Artists correctly realized the threat to their future economic viability and made up reasons it was morally bad. Programmers are currently stuck in an earlier stage, insistent that it can never replace them because [various things].


Destroying a profession without a plan to help those displaced is morally bad. It's also inevitable. The most obvious mistake of everybody on both sides of AI arguments is denying the fact that something can be used for both good and bad, will have devastating effects and yet is an advancement that must happen, etc. This isn't cognitive dissonance - it's reality.


Advanced programmers don't use AI assistants because it doesn't help them write complex new code. This is mostly good for completing only well-known and more or less simple tasks. And I hope that such people understand the danger posed by "artificial intelligence" in many cases and in many forms.


This is sort of true currently, but extrapolate the trend.


You could just run a local LLM over every document and ask it "is this related to this query". I don't think you actually want to wait a week (and holding all the documents you might ever want to search would run to petabytes).

(the reasonable way is embedding search, which runs much faster with some precomputation, but you still have to store things)


A better way would be to ask the LLM to generate keywords (or queries). And then use old school techniques to find a set of documents, and then filter those using another LLM.


How is that better than embeddings? You’re using embeddings to get a finite list of keywords, throwing out the extra benefits of embeddings (support for every human language, for instance), using a conventional index, and then going back to embeddings space for the final LLM?

That whole thing can be simplified to: compute and store embeddings for docs, compute embeddings for query, find most similar docs.


Yes, you can do the "old school search" part with embeddings.


Ah, I had interpreted “old school search” to mean classic text indexing and Boolean style search. I’d argue that if it’s using embeddings and cosine similarity, it’s not old school. But that’s just semantics.



The entire library of Congress is like 10TB. You don’t need anything near petabytes until you get out of text into rich media.


Common Crawl is petabytes. Anna's Archive is about a petabyte, but it includes PDFs with images.


There is at least one organization doing actual embedding-based search (Exa). I wrote about this a bit: https://docs.osmarks.net/hypha/osmarks.net_web_search_plan_%....

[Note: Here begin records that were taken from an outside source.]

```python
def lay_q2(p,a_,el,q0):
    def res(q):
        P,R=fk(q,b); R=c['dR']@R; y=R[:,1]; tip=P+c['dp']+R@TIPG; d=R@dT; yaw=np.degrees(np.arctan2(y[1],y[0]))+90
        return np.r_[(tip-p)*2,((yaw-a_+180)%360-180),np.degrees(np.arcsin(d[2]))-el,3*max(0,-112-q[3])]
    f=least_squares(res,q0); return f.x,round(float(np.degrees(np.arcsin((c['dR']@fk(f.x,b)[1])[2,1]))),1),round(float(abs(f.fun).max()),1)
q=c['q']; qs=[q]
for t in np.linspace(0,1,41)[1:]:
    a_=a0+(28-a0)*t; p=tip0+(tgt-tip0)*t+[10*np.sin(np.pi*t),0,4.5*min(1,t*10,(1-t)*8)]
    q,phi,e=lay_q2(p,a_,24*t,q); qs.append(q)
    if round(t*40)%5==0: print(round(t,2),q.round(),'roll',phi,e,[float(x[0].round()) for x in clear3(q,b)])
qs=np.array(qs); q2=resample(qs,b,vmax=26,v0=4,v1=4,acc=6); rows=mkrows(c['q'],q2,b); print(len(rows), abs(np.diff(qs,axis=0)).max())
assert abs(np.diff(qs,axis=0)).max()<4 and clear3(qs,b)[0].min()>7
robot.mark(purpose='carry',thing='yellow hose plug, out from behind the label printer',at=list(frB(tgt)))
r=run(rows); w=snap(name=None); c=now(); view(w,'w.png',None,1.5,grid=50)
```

Yes, I know Exa and have used them in the past for some side projects. Great product.

But that's still an index. Google also internally uses combination of traditional and sematic/embedding based indices.


Most of these are just an EPYC server platform, some cursed risers and multiple PSUs (though cryptominer server PSU adapters are probably better). See https://nonint.com/2022/05/30/my-deep-learning-rig/ and https://www.mov-axbx.com/wopr/wopr_concept.html.


Looks like a fire hazard :)


WOPR read is the best IMO.


They couldn't have built it on anything but UDP because the world is now filled with poorly designed firewall/NAT middleboxes which will not route things other than TCP, UDP and optimistically ICMP.


CommonMark mostly fixes this.


At the expense of being extremely complex.


Preserving the semantic content is helpful if you think you might want to switch the rendering later.